The Center for Law, Justice & Culture invites Ohio University undergraduate students from all majors to apply for the Certificate in Law, Justice & Culture.

The certificate program brings together interdisciplinary coursework from African American Studies, Anthropology, Criminology, English, History, Interdisciplinary Arts, Political Science, Social Work, Sociology, and other departments across the social sciences and humanities to provide students with intellectual training in a "law and society" perspective. It also provides opportunities for faculty mentoring through research projects, internships, study abroad, and career guidance.

Enrollment in the certificate program is a competitive process modeled after selection for law and graduate schools. Students with an overall GPA of 3.4 or above are eligible for 25 slots per year. Those who do not meet the GPA requirement may submit an optional essay explaining their qualifications.

Once accepted into the program, Law, Justice & Culture students enroll in LJC 2000: Core Course in Law, Justice & Culture, offered annually in the spring. They are required to take at least one LJC elective course outside of their majors to ensure that they are exposed to interdisciplinary perspectives. As they proceed through the certificate coursework, LJC students participate in the intellectual life of the Center and engage in practice-oriented learning opportunities such as internships and research projects, all dealing with issues of democratic governance, social justice, and human rights.

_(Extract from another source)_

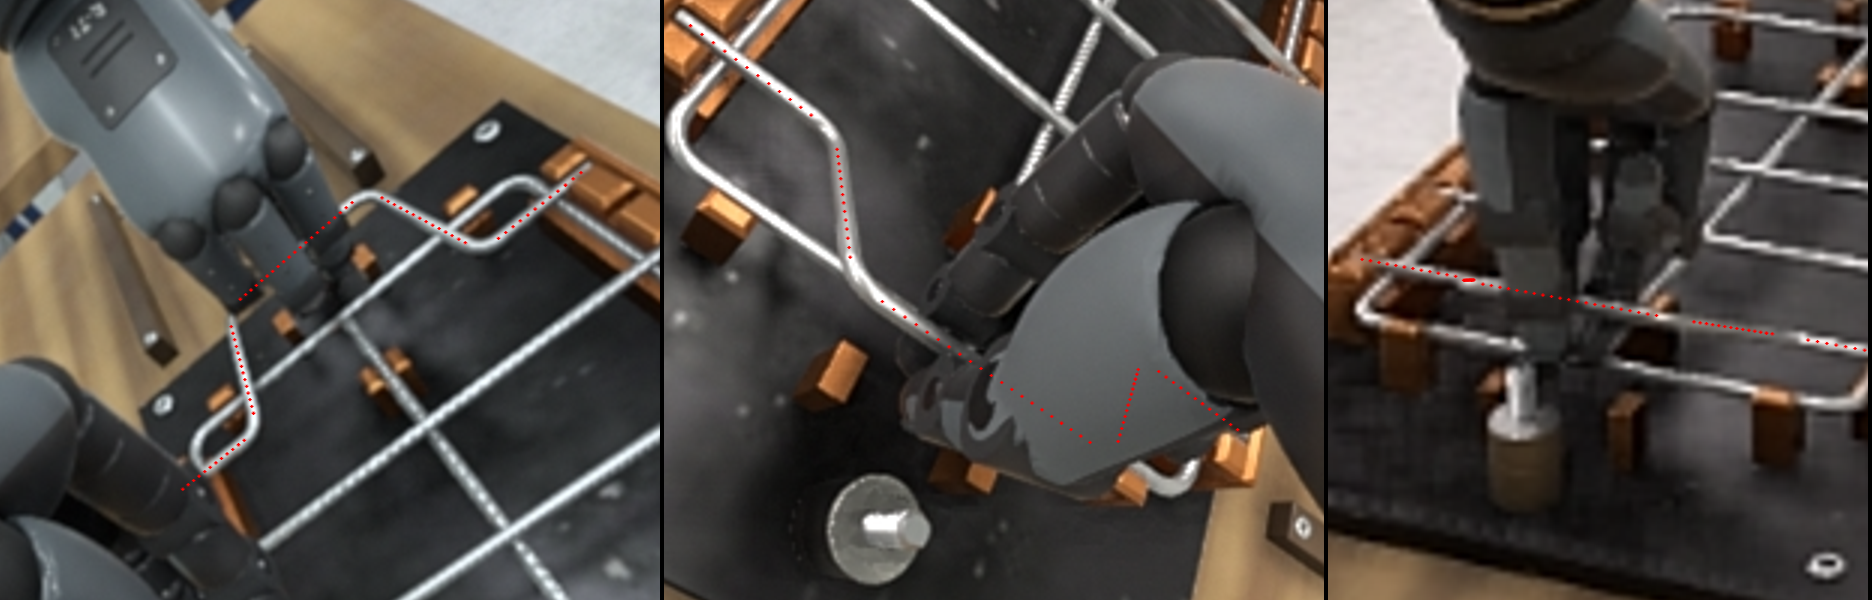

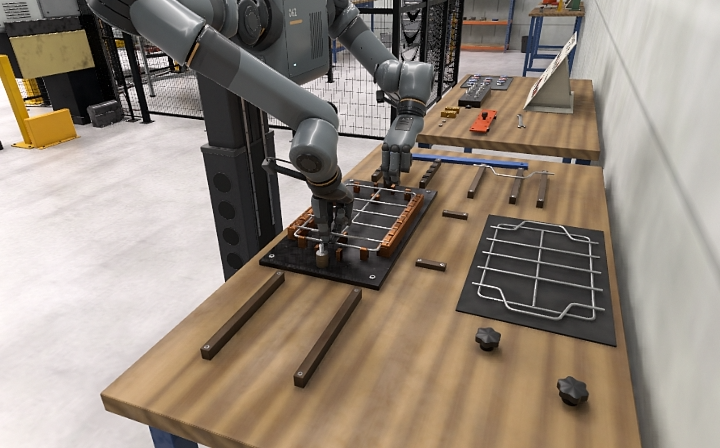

The program will be appropriate for students who plan to pursue professions in law, rights advocacy, justice administration, public policy, government, nonprofit organizations, and academic research and teaching.

For more information, contact Dr. Kevin Uhalde.

Program Overview

The Law, Justice & Culture Certificate program brings together interdisciplinary coursework from African American Studies, Anthropology, Criminology, English, History, Political Science, Social Work, Sociology, and other departments across the social sciences and humanities relating to law’s formative and constitutive role in cultural, political, and social life. It also provides opportunities for faculty mentoring through research projects, internships, study abroad, and career guidance.

This certificate program provides students with intellectual training in a “law and society” perspective in the liberal arts. A law and society perspective refers to a particular interdisciplinary approach to the study of law in its societal context, focusing on the place of law in social, political, economic, and cultural life. A law and society approach does not simply define law as a system of rules, doctrines, and decisions, but rather views law as a set of institutional practices that have developed in relation to other social institutions, including cultural, economic, religious, kinship, and political systems. The law and society perspective foregrounds these modes of interdependence and seeks to describe them through empirical methodologies—through attention to law as it is actually practiced, in particular contexts, as an institutional domain of everyday life.

Admissions Information

Note: Apply by Oct. 7.

The Center for Law, Justice & Culture fosters and promotes this interdisciplinary perspective, with an emphasis specifically on the nexus of law, justice, and culture. For this reason, the certificate program approaches law as a social, political, and cultural phenomenon that is inextricably intertwined in questions of justice, inequality, governance, democracy, violence, and liberation.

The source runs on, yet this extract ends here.